Buried amid its astonishing annual growth rate, even in the recession, is the sad story of China's socialist sector, a huge and perennial drag on its economy. The failure of government control amid the success of private initiative is a story that President Obama would do well to study as he brings government control and management to the automobile and banking industries in the United States.
In China, 80 percent of all investment activity comes from bank loans largely controlled by the government -- a harbinger of what Obama will bring to the United States as TARP-funded banks increasingly have to bow to federal regulation and pressure.
And, as is to be expected when the state runs the banks, the lending goes disproportionately to state-owned enterprises (read: General Motors).
These companies get 70 percent of the nation's investment capital (and the figure is rising) but only produce between one-quarter and one-third of all output in the country.
An article by John Lee explains that China's "move towards an unbalanced state-led model did not occur by accident but was the result of deliberate policy" in the wake of the Tiananmen Square demonstrations.
Prior to Tiananmen -- when 80 percent of the poverty alleviation China has experienced took place -- fixed-asset investment by the private sector grew at 20 percent per year. Since then, it has dropped to almost half that level.

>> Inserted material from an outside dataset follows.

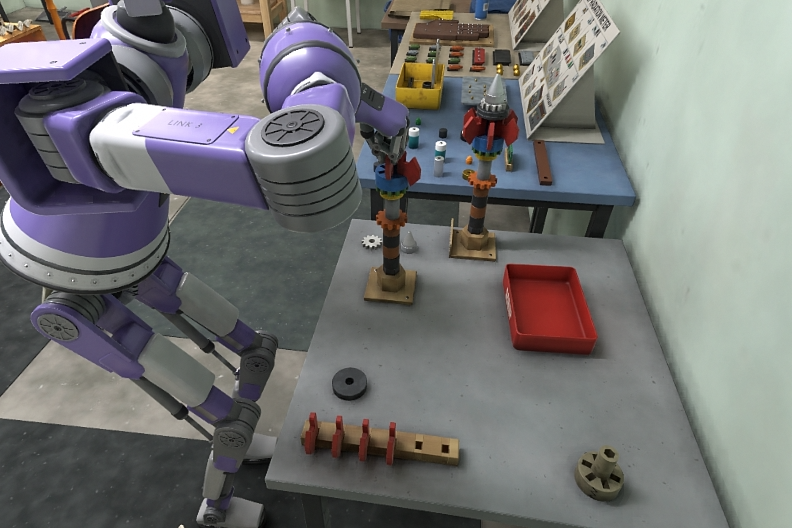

At the same time (again, a prophesy of the result of Obama policies), the number of government officials shot up from fewer than 20 million in the early 1990s to the 46 million that now bloat the government payroll.
We are developing our own equivalent of the Chinese state sector through Obama's takeover of General Motors and his insistence on keeping banks that took TARP money on a tight leash. By controlling bank lending (and refusing to let most banks repay the TARP loans) Obama is replicating the Chinese experience.
Indeed, as he forces banks to convert the preferred stock he made them give the government to common (and therefore voting) stock, he hastens the day of federal control of the banks and, through them, of the economy (see our warnings in Catastrophe).
In doing so, he might consider the total failure of the Chinese economy's state-controlled sector, a drag on its overall privately induced sensational economic growth.